Presentation of quarterly results

The Federal Reserve has raised its key rate by 3 percentage points since March, the fastest pace of increases since the early 1980s.

The minutes of the Fed’s September meeting, released on Wednesday 12 October, showed that many of its members have yet to see any progress in their fight against inflation.

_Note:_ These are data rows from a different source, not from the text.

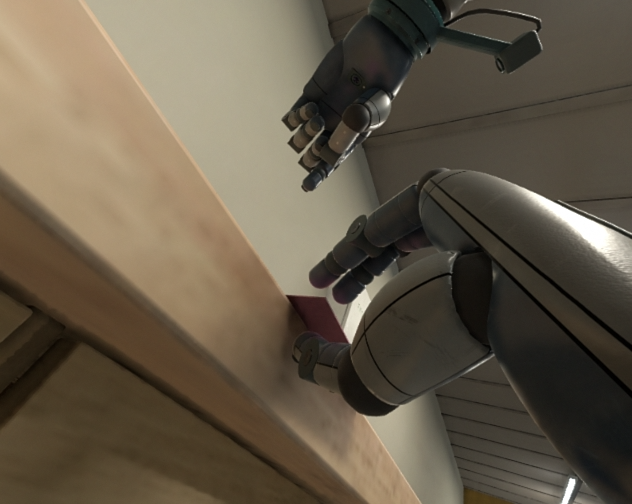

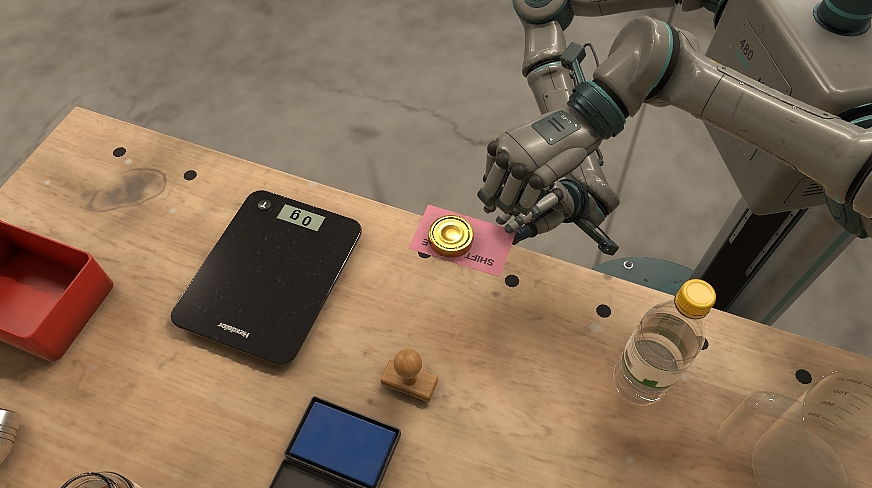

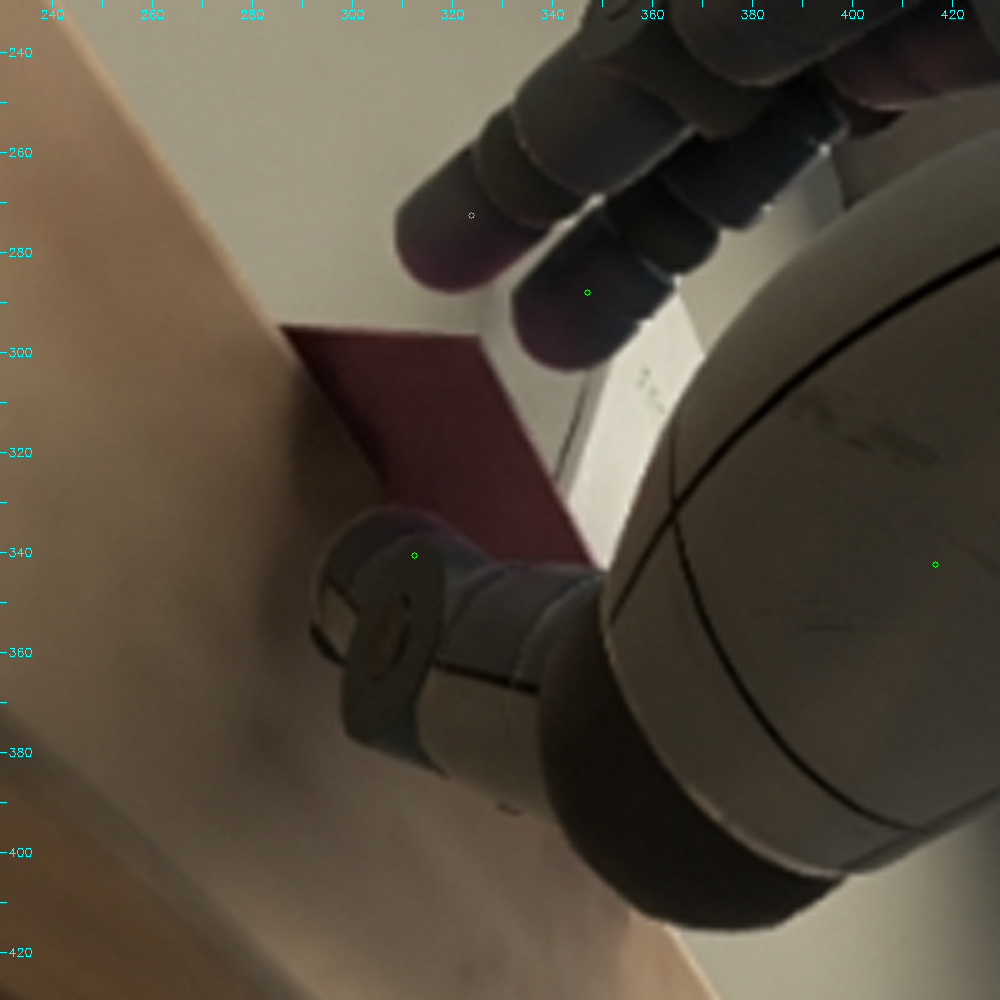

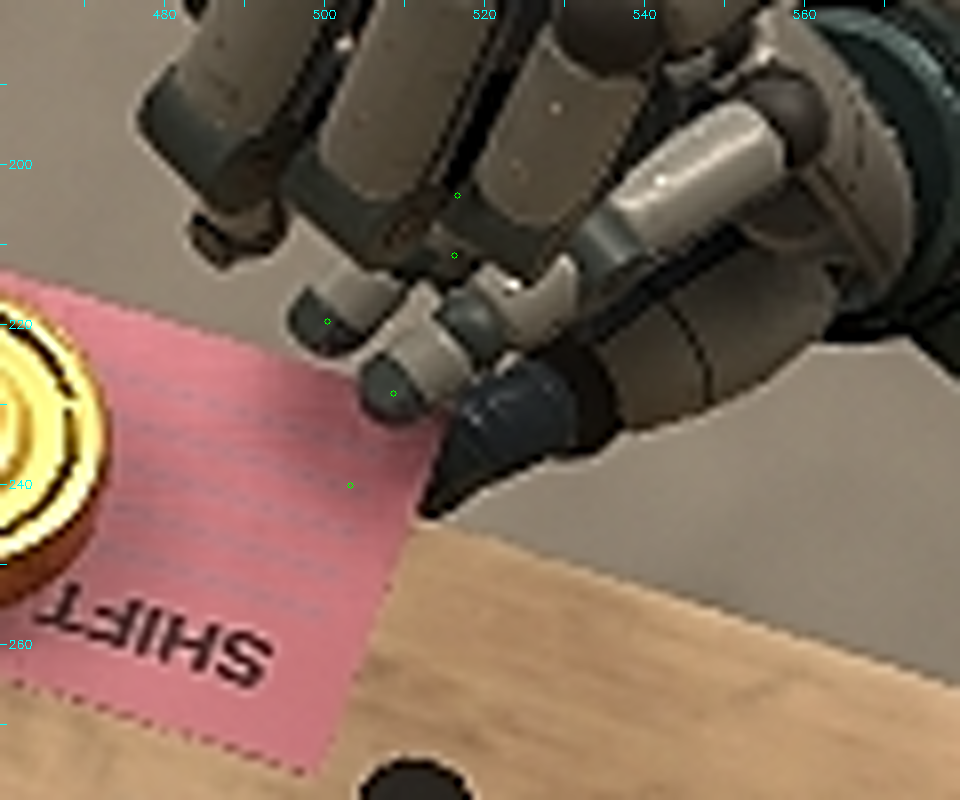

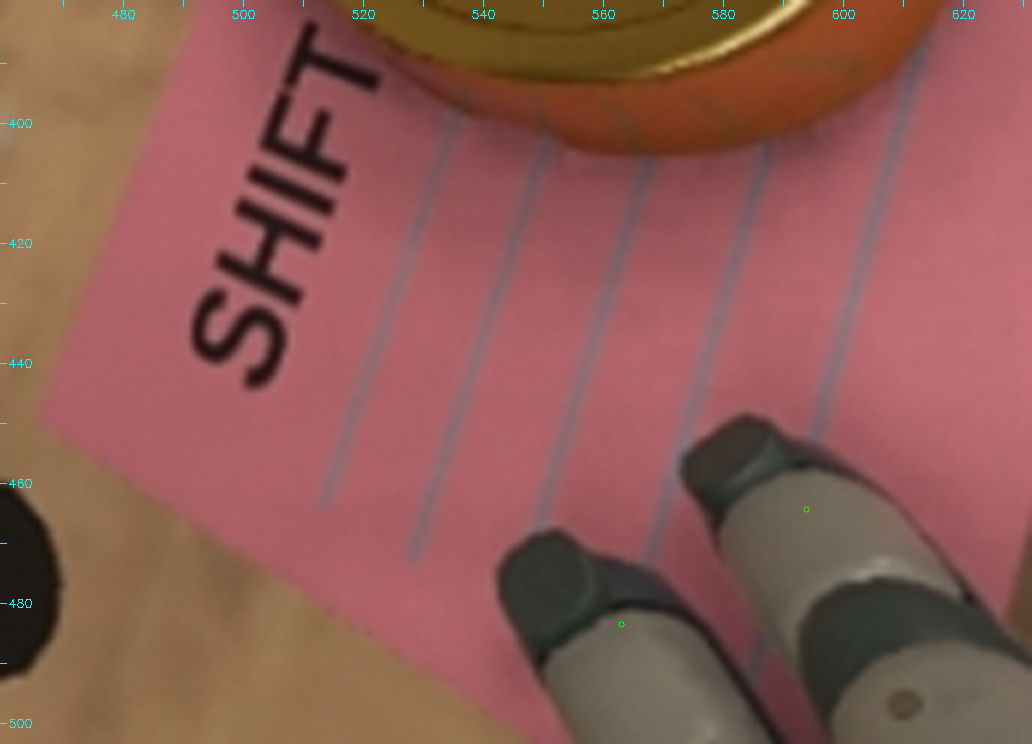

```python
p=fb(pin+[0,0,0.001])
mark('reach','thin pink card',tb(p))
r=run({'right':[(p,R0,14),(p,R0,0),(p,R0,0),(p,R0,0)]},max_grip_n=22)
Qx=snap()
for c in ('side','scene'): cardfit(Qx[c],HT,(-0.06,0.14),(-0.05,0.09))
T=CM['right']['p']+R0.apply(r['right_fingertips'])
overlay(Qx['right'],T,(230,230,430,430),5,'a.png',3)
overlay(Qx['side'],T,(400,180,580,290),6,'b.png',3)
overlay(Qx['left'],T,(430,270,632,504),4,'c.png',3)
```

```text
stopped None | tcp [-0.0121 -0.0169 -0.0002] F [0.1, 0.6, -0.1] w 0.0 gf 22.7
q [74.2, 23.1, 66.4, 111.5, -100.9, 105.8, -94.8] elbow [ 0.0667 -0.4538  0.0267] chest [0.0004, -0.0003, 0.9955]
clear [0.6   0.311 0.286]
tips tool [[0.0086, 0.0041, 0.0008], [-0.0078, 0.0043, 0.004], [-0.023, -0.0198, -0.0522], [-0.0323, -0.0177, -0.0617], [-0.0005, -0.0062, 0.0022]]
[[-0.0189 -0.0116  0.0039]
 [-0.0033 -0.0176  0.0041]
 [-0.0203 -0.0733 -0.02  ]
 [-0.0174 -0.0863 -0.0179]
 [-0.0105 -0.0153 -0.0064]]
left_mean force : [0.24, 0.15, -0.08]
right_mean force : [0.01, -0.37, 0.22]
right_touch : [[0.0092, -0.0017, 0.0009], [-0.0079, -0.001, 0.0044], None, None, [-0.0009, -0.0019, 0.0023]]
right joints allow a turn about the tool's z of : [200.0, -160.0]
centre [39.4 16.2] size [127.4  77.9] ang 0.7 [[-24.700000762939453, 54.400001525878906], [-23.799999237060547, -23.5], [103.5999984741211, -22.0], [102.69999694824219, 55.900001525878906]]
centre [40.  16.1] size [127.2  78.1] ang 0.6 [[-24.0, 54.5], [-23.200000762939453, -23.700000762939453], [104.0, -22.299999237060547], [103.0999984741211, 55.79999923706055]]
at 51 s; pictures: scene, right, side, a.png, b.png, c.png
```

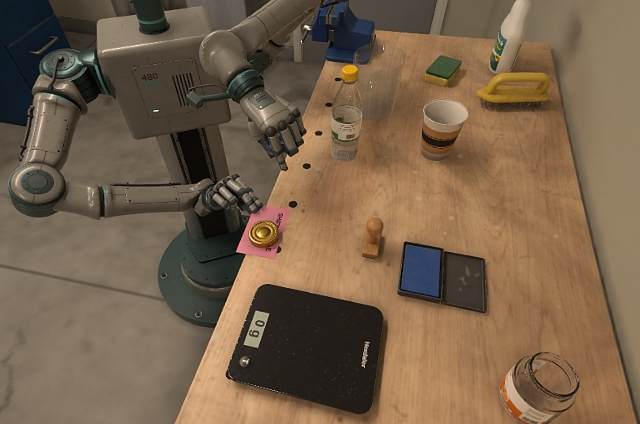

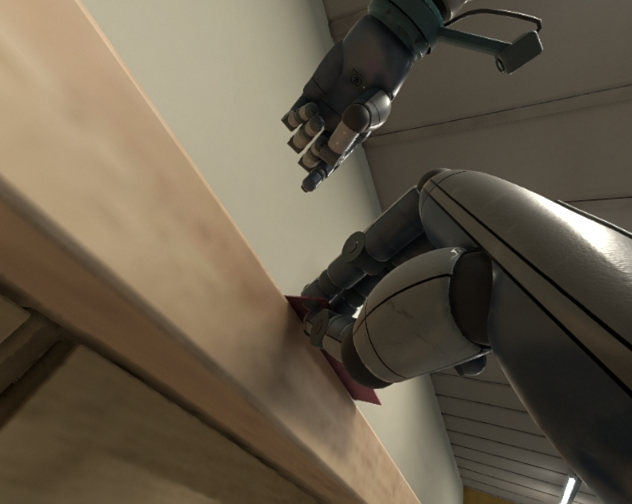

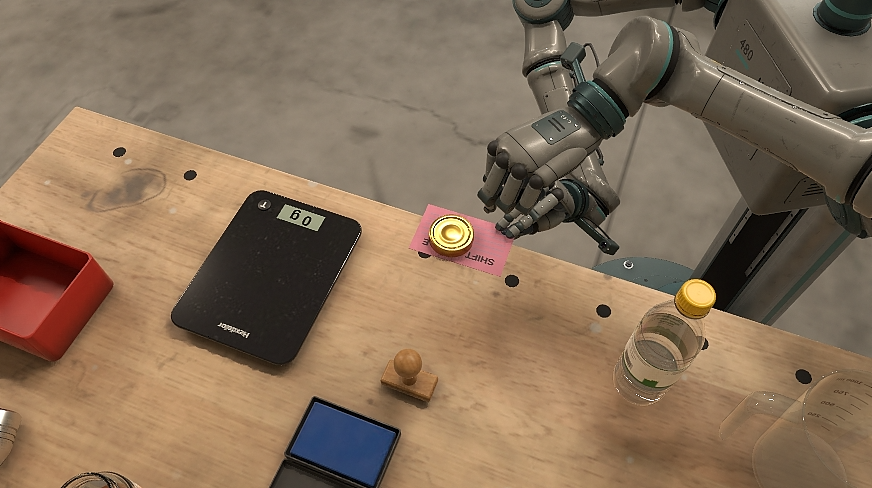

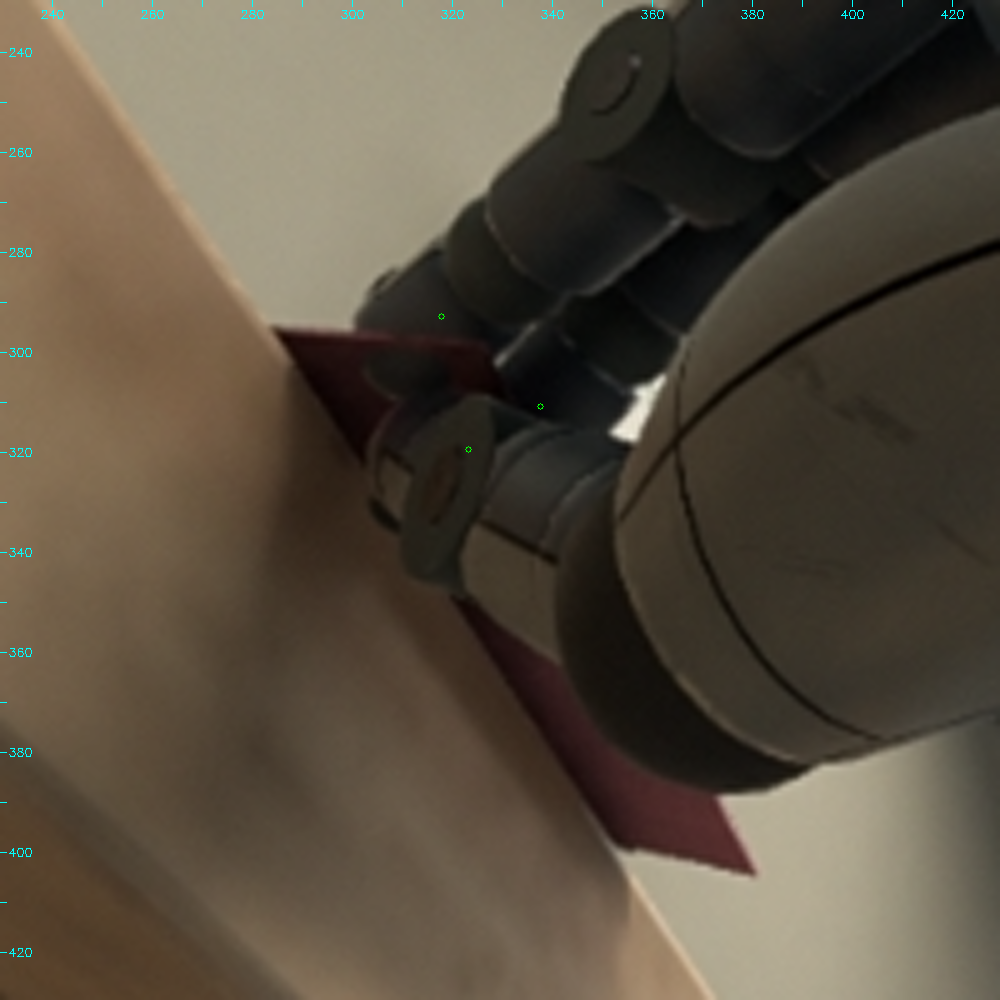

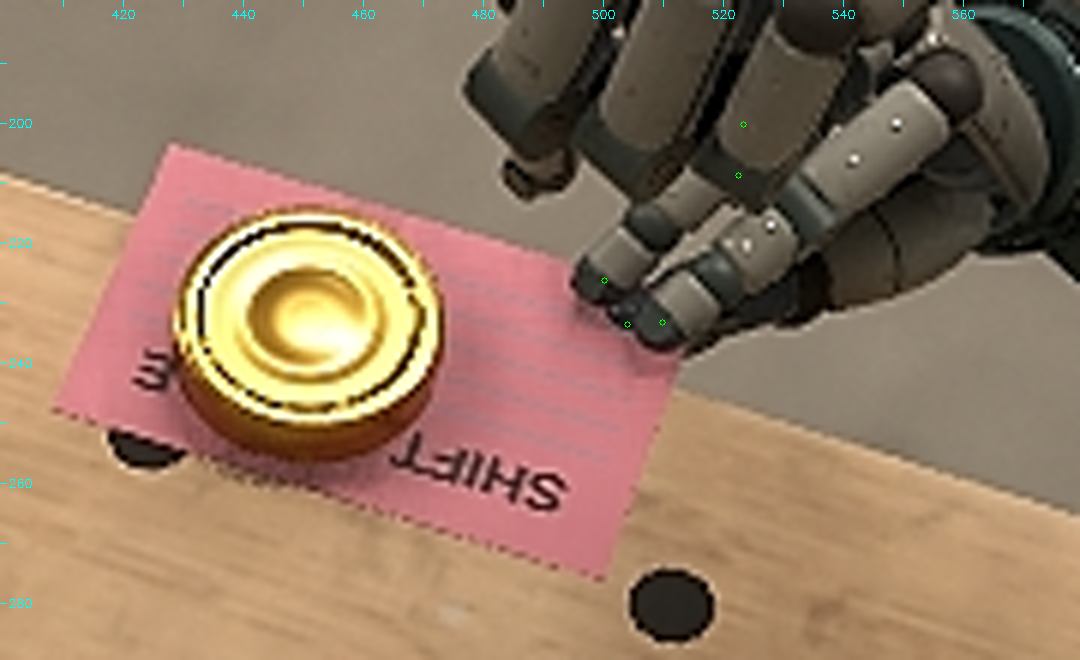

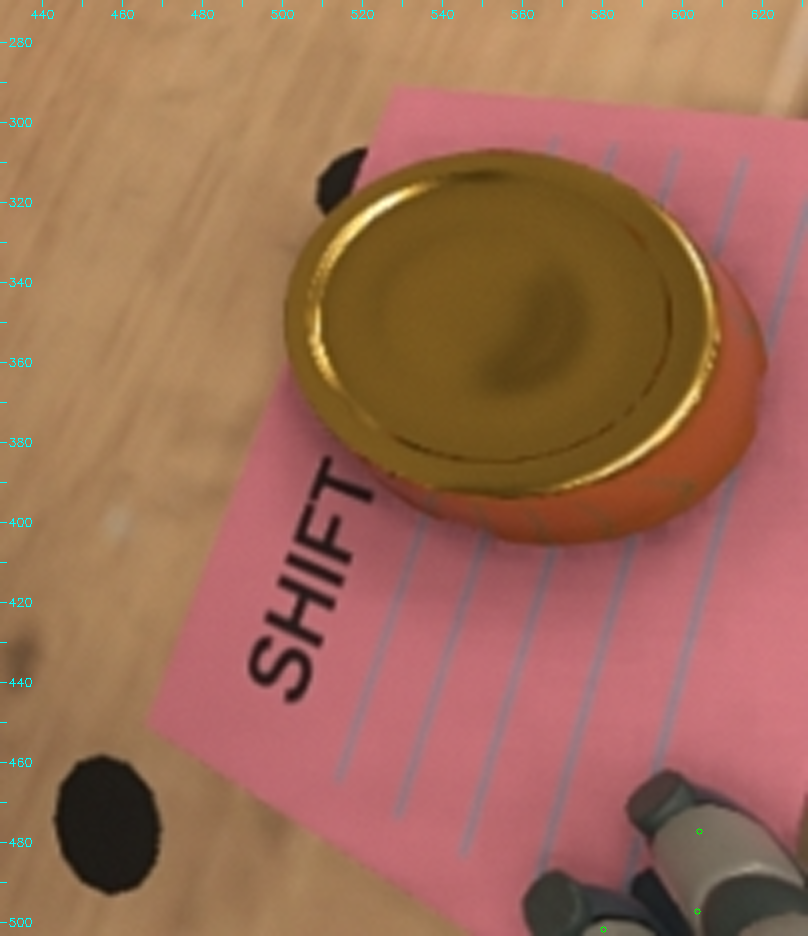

The recessionary pressure is becoming more and more intense, and the idea of a soft landing by slowing the growth of the economy enough to control inflation without pushing the economy into recession is looking more and more like a utopia.

The world economy, weakened by rising energy prices as a result of Russia’s war against Ukraine, is at a turning point.

1. US Consumer Price Index.

The Consumer Price Index (CPI) rose by 0.4% in September in the United States, bringing annual inflation to 8.2%. These figures show a slower than expected deceleration.

The rise was mainly explained by the strength of the services sector, reflecting a re-acceleration of inflation in rents, food and medical expenses, which are at August highs.

On the other hand, it is worth noting that petrol prices fell in September, which has helped to partially contain the overall CPI.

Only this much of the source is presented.